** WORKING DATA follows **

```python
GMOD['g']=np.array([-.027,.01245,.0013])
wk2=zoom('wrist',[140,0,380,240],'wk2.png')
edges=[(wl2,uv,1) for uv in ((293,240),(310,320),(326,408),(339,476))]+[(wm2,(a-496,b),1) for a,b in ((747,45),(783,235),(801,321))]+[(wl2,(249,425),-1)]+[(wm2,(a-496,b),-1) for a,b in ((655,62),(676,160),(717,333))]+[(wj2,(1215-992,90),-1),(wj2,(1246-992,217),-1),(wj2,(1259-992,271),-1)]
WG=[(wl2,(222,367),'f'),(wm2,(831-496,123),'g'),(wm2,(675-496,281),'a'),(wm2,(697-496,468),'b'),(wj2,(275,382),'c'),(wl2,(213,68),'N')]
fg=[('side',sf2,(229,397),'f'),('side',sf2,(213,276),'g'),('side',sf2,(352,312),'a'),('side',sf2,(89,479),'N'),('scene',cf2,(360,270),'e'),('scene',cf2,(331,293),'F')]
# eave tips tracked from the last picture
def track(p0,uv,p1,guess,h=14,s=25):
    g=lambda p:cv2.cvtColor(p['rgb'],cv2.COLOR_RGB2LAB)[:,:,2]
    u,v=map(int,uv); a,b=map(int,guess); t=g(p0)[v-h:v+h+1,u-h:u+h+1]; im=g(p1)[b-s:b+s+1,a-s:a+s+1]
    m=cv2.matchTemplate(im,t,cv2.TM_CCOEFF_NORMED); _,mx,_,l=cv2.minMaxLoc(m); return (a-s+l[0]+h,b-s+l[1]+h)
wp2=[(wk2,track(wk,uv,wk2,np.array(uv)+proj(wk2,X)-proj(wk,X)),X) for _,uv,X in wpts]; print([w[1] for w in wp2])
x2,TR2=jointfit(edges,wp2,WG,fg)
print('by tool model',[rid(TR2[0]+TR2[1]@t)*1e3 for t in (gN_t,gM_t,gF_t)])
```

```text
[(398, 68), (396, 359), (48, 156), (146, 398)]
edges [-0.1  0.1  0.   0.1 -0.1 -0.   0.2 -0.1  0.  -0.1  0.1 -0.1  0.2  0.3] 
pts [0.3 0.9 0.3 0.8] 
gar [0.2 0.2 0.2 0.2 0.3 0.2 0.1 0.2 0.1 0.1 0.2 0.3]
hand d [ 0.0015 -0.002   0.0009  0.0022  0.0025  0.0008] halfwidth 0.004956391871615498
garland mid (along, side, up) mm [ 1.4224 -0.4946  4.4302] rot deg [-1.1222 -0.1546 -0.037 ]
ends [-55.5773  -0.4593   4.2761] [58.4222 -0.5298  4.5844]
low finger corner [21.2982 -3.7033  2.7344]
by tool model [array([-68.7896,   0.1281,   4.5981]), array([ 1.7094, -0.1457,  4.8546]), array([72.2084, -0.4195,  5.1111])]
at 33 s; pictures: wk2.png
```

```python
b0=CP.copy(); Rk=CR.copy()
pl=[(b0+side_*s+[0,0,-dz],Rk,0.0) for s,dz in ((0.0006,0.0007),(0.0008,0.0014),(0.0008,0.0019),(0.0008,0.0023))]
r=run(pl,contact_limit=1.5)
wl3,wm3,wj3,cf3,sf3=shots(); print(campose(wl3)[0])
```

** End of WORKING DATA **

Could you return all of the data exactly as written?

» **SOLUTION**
```python
GMOD['g']=np.array([-.027,.01245,.0013])
wk2=zoom('wrist',[140,0,380,240],'wk2.png')
edges=[(wl2,uv,1) for uv in ((293,240),(310,320),(326,408),(339,476))]+[(wm2,(a-496,b),1) for a,b in ((747,45),(783,235),(801,321))]+[(wl2,(249,425),-1)]+[(wm2,(a-496,b),-1) for a,b in ((655,62),(676,160),(717,333))]+[(wj2,(1215-992,90),-1),(wj2,(1246-992,217),-1),(wj2,(1259-992,271),-1)]
WG=[(wl2,(222,367),'f'),(wm2,(831-496,123),'g'),(wm2,(675-496,281),'a'),(wm2,(697-496,468),'b'),(wj2,(275,382),'c'),(wl2,(213,68),'N')]
fg=[('side',sf2,(229,397),'f'),('side',sf2,(213,276),'g'),('side',sf2,(352,312),'a'),('side',sf2,(89,479),'N'),('scene',cf2,(360,270),'e'),('scene',cf2,(331,293),'F')]
# eave tips tracked from the last picture
def track(p0,uv,p1,guess,h=14,s=25):
    g=lambda p:cv2.cvtColor(p['rgb'],cv2.COLOR_RGB2LAB)[:,:,2]
    u,v=map(int,uv); a,b=map(int,guess); t=g(p0)[v-h:v+h+1,u-h:u+h+1]; im=g(p1)[b-s:b+s+1,a-s:a+s+1]
    m=cv2.matchTemplate(im,t,cv2.TM_CCOEFF_NORMED); _,mx,_,l=cv2.minMaxLoc(m); return (a-s+l[0]+h,b-s+l[1]+h)
wp2=[(wk2,track(wk,uv,wk2,np.array(uv)+proj(wk2,X)-proj(wk,X)),X) for _,uv,X in wpts]; print([w[1] for w in wp2])
x2,TR2=jointfit(edges,wp2,WG,fg)
print('by tool model',[rid(TR2[0]+TR2[1]@t)*1e3 for t in (gN_t,gM_t,gF_t)])
```

```text
[(398, 68), (396, 359), (48, 156), (146, 398)]
edges [-0.1  0.1  0.   0.1 -0.1 -0.   0.2 -0.1  0.  -0.1  0.1 -0.1  0.2  0.3] 
pts [0.3 0.9 0.3 0.8] 
gar [0.2 0.2 0.2 0.2 0.3 0.2 0.1 0.2 0.1 0.1 0.2 0.3]
hand d [ 0.0015 -0.002   0.0009  0.0022  0.0025  0.0008] halfwidth 0.004956391871615498
garland mid (along, side, up) mm [ 1.4224 -0.4946  4.4302] rot deg [-1.1222 -0.1546 -0.037 ]
ends [-55.5773  -0.4593   4.2761] [58.4222 -0.5298  4.5844]
low finger corner [21.2982 -3.7033  2.7344]
by tool model [array([-68.7896,   0.1281,   4.5981]), array([ 1.7094, -0.1457,  4.8546]), array([72.2084, -0.4195,  5.1111])]
at 33 s; pictures: wk2.png
```

```python
b0=CP.copy(); Rk=CR.copy()
pl=[(b0+side_*s+[0,0,-dz],Rk,0.0) for s,dz in ((0.0006,0.0007),(0.0008,0.0014),(0.0008,0.0019),(0.0008,0.0023))]
r=run(pl,contact_limit=1.5)
wl3,wm3,wj3,cf3,sf3=shots(); print(campose(wl3)[0])
```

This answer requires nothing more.